While the company didn’t disclose the valuation, a source with knowledge of the matter quoted a valuation of $125 million. That’s a serious valuation for a company that launched just two years ago in April of 2018.
Outside of more funding, the core story of the company’s product remains the same. Catalyst wants to bring together all the data sources and team members who interact with customers — everyone from designers and engineers to customer success managers — into one dashboard to ensure that everyone has accurate and up-to-date access to all the information they need on the health of every customer.
The one airbrush: the company’s previous URL of getcatalyst.io has become catalyst.io, and officially re-launched this morning.

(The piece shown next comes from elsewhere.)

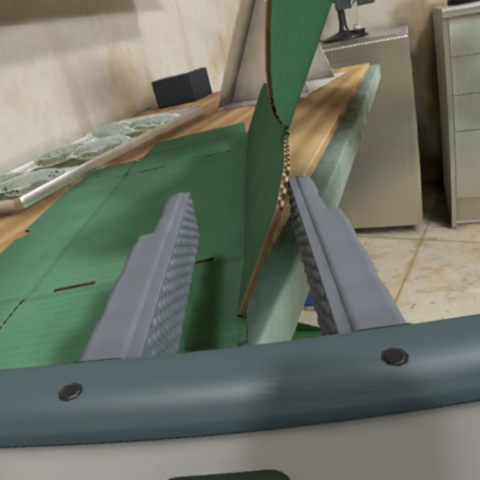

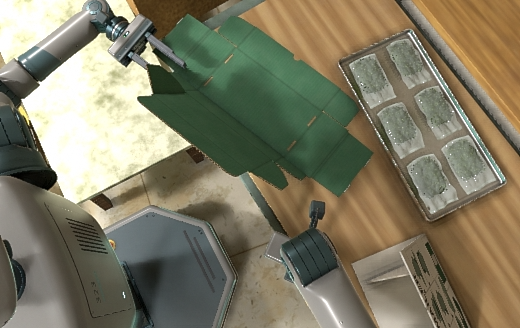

One growth area that the company is exploring outside of the B2B space of its existing customers is in healthcare, where the company has seen some inbound interest. Chiu says that Catalyst is exploring the steps required to reach HIPAA compliance with its platform, and hopes to expand to more sectors over time with the capital from its Series B.
When we last checked in with the company, Catalyst had 19 employees and was targeting 40 employees by July 2020. Chiu said that Catalyst is already at 35 employees, and will likely hit 60 to 70 employees by the end of the year.